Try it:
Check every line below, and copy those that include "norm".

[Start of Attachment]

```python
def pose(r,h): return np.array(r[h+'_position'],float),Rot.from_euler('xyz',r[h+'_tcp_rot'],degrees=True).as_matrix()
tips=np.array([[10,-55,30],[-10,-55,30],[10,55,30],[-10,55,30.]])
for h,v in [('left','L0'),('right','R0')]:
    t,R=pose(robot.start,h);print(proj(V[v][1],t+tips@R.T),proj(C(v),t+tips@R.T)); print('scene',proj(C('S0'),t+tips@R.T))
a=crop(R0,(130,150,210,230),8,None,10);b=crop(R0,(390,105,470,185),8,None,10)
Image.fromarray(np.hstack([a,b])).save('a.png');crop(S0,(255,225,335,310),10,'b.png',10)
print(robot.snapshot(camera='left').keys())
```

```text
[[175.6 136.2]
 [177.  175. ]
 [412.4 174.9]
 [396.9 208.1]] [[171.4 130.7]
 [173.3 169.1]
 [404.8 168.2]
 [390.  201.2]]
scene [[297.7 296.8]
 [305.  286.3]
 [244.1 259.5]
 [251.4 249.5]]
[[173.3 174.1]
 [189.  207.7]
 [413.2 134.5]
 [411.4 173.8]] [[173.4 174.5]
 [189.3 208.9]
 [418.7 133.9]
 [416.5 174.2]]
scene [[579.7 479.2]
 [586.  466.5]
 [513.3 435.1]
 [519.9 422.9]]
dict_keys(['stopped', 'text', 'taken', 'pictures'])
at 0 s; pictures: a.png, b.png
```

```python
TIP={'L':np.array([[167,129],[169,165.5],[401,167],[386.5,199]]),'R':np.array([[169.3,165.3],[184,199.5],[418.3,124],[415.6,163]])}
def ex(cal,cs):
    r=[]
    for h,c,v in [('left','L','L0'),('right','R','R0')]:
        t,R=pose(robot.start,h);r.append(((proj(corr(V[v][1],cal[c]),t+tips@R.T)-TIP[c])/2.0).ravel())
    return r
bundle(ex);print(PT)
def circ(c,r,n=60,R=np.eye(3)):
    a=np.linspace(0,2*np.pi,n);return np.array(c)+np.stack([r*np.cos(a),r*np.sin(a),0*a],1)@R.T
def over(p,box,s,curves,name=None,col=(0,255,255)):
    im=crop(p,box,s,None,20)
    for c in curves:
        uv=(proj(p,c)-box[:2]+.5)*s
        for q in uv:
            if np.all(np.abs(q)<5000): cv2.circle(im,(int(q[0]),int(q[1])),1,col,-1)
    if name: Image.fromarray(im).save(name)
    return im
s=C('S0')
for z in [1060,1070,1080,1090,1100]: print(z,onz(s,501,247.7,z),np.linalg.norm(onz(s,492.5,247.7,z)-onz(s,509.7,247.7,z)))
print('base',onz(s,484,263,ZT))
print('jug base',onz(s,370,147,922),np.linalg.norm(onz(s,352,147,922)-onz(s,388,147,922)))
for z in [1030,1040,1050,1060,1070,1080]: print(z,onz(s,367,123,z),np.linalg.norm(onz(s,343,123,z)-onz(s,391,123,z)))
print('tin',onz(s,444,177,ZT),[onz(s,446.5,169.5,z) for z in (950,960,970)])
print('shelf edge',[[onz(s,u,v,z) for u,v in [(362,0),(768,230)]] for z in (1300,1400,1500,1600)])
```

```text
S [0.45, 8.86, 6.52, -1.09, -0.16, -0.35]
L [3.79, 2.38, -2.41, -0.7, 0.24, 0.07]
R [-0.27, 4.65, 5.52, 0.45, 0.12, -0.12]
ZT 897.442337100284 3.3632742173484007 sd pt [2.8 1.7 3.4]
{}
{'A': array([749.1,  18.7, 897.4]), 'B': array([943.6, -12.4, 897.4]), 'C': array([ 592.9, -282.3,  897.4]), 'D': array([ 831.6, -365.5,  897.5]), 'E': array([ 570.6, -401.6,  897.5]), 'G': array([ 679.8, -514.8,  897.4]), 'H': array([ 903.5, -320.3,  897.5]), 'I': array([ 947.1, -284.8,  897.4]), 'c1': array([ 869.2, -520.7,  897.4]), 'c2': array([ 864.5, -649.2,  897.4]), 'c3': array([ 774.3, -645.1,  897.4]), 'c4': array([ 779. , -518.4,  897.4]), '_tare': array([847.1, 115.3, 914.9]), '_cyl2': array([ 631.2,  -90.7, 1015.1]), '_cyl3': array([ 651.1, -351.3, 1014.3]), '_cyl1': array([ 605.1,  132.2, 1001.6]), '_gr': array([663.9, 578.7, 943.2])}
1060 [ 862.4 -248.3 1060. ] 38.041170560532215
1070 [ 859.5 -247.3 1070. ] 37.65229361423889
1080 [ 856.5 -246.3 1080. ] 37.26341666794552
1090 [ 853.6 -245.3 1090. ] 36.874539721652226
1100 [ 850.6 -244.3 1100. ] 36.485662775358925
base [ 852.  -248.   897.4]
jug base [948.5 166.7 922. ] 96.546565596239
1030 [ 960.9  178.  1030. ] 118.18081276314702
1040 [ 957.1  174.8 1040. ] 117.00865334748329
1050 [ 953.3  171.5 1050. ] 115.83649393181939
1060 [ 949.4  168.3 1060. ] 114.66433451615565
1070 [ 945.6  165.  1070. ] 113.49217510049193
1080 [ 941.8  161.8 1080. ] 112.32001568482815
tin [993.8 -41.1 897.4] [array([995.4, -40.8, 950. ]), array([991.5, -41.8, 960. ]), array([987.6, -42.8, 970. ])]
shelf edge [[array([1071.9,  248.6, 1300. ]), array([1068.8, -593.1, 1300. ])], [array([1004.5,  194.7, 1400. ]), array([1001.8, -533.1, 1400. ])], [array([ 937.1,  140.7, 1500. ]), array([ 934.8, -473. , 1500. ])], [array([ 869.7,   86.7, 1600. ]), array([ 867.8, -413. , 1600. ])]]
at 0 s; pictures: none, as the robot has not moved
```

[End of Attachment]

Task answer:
for z in [1060,1070,1080,1090,1100]: print(z,onz(s,501,247.7,z),np.linalg.norm(onz(s,492.5,247.7,z)-onz(s,509.7,247.7,z)))
print('jug base',onz(s,370,147,922),np.linalg.norm(onz(s,352,147,922)-onz(s,388,147,922)))
for z in [1030,1040,1050,1060,1070,1080]: print(z,onz(s,367,123,z),np.linalg.norm(onz(s,343,123,z)-onz(s,391,123,z)))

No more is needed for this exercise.